マイクロファイナンス解体新書 世界の貧困層を救い、なおかつ持続可能なビジネスを行う
マイクロファイナンスの仕組みと可能性について

BOP市場とは

BOPとは「Bottom Of Pyramid」の略で、経済的に社会の底辺にいる人達、つまり貧困層を意味する言葉です。BOPの定義は様々ですが、当サイトでは国連が「絶対的貧困」に分類している人々(推計40億人以上)を定義として解説します。

BOP層のほとんどがアフリカ諸国か、インド・カンボジア・バングラディシュなど南アジアに住んでいます。彼らの多くが一日2ドル〜年間1000ドル未満という、極めて乏しい所得しか得られていません。そのため20世紀までは、BOP層の人はビジネスの対象と見られておらず、グローバル展開する先進国企業だけでなく、地元企業ですら、彼らを顧客とは考えていませんでした。

しかし、グラミン銀行がマイクロクレジットで成功している事など、徐々にBOP層を対象としたビジネスモデルが構築されはじめています。彼らは購買力の絶対額としては乏しいですが、ビジネスの対象には十分なり得ることが立証され始めています。BOPビジネスの拡大には、以下の3つの要因があります。

  • 対象人数が多いこと
  • 商品単価は低いが、利益率は高いこと
  • 将来を見据えたブランド認知(広告)として

BOPビジネスの成功例として最も有名なのは、ヒンドスタン・ユニリーバ(ユニリーバのインド法人)という企業です。同社はインドの農村部で、日用品などを販売するビジネスで成功を収めています。

ビジネスと社会貢献の両立

ヒンドスタンユニリーバは、例えば購買力に乏しいBOP層に対して、一回使いきりの小さな袋入り石鹸を販売しています。この石鹸の単価はわずか2ルピー(約4円)に過ぎません。ところが、都市部で販売しているボトル詰めの石鹸と比べても、利益率はむしろ高い位だといいます。また、彼らがやがて経済的に豊かになった際に、ユニリーバのより高価な日用品を購入してくれることを期待して、ブランドを認知させておく「先行投資」の意味合いもあります。

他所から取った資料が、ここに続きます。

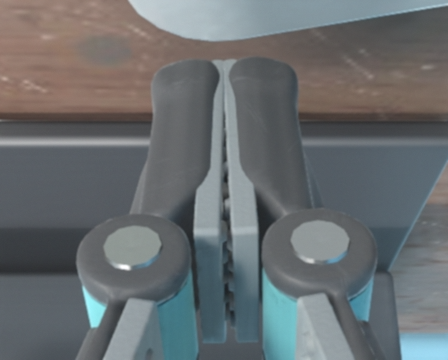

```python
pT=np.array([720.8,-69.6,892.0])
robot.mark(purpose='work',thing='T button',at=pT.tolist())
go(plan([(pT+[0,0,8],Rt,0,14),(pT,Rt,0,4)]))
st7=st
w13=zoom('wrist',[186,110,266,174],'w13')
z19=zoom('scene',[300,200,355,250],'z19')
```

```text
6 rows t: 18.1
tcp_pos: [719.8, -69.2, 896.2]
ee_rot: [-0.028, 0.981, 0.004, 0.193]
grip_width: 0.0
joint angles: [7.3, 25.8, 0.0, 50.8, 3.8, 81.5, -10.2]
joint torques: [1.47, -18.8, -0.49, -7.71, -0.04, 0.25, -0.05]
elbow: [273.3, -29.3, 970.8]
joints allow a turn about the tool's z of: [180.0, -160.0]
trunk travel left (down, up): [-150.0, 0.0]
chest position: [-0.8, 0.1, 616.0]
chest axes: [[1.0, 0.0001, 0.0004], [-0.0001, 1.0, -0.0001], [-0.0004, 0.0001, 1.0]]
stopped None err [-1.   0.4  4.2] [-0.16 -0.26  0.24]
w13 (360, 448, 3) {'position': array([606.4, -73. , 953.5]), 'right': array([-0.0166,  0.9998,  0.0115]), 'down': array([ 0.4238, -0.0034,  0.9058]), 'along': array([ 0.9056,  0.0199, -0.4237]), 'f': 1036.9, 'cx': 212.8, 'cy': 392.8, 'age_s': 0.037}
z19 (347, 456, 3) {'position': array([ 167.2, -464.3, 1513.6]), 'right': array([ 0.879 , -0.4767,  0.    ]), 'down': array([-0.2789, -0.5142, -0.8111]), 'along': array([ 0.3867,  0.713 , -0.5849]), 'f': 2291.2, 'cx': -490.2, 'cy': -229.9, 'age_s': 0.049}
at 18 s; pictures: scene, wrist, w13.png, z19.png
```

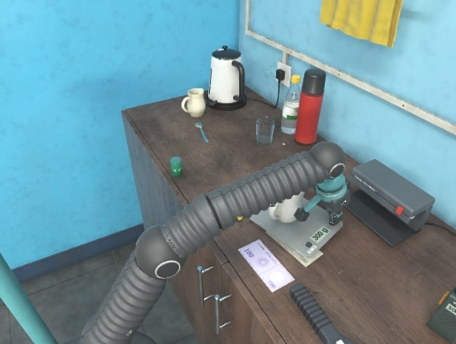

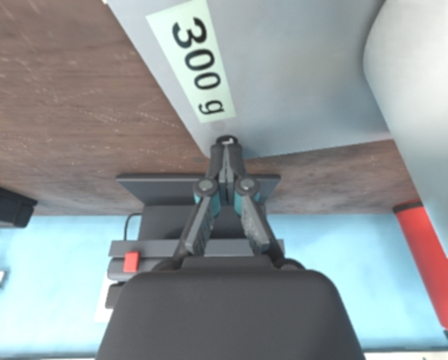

インドのBOP層は石けんの手洗い習慣が無く、下痢などの病気で苦しむ人が非常に多かったのです。そこでヒンドスタン・ユニリーバは、現地の学校教育と連携して、子供達に石けんでの手洗い習慣の必要性を指導するプログラムに取り組みます。彼らの意図の半分は「石鹸を買ってもらう」営利目的ですが、一方で「貧困層の健康を守る」という社会貢献活動(チャリティ)でもあるのです。

また、販売も社員が行うのではなく、「シャクティ」という方法を導入しています。シャクティとは、農村部の女性達を教育し、商品のことなどもしっかり理解させて、販売員として雇う仕組みです。シャクティ制度により、現地の女性達の雇用を生む社会貢献になる一方、ヒンドスタン・ユニリーバは販売コストを下げられるので、一石二鳥なのです。

ヒンドスタン・ユニリーバがBOPビジネスの成功例と言われるのは、マイクロファイナンスの趣旨と同じで、ビジネスと社会貢献活動を両立させたことが、評価を高めている要因なのです。

2000年代は、中国が「世界の工場」から「マーケット(消費市場)」として変貌し、世界から注目された時代でした。そして2010年代は、BOP層が重要なマーケットになるだろうと予測されます。前出のヒンドスタン・ユニリーバのように、欧米企業では既にBOP層を意識したビジネスを展開し始めています。しかし、日本で本格参入している企業は極めて少なく、盛んなのは一部のベンチャー企業やNGO団体に限られます。